El trabajo que mi padre consiguió fue como ingeniero de caminos en el Ministerio de Fomento y Obras Públicas de la época. Construyó varias carreteras en la sierra de la Libertad y su jefe vivía en Trujillo. Este señor se llamaba Ricardo y había estudiado en el Colegio de Ingenieros y tenia un par de postgrados en los Estados Unidos. Un tipo muy brillante y exigente, de acuerdo a lo que mi padre me decía.

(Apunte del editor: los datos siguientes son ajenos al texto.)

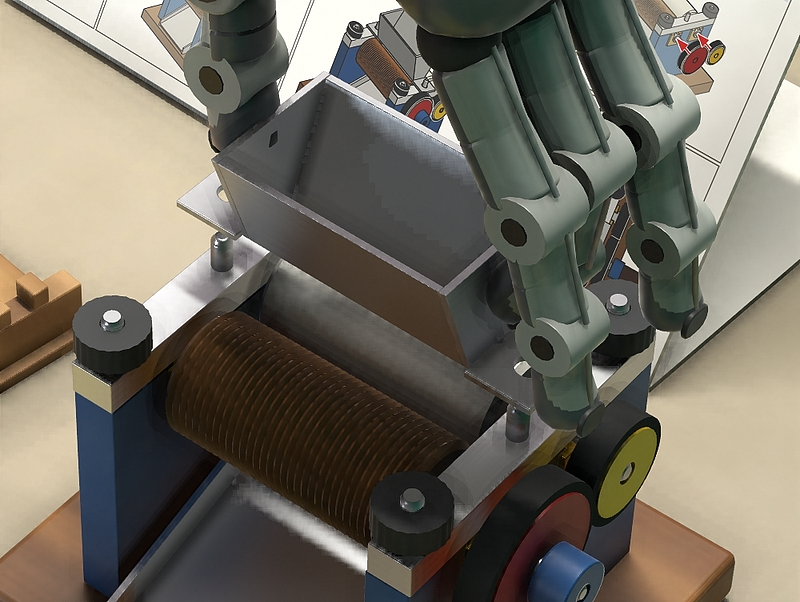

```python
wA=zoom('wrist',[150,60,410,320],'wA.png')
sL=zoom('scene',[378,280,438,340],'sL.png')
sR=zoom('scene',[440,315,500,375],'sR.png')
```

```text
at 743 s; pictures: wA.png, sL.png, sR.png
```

Recuerdo que cuando lo conocí, yo tenía escasamente 6 años y era un niño introvertido, al que solo le gustaba leer, ver películas y cuestionar todo simplemente por el placer de oponerse a los deseos de los demás. Como a mi padre le costaba mucho trabajo y esfuerzo ir a vernos a Lima tanto como él hubiera querido, en las vacaciones nos llevaba al Norte a pasar con él unas dos o tres semanas. Muy rara vez a los dos hermanos juntos. Primero uno y después el otro. Esto no debería ser sorpresa para nadie.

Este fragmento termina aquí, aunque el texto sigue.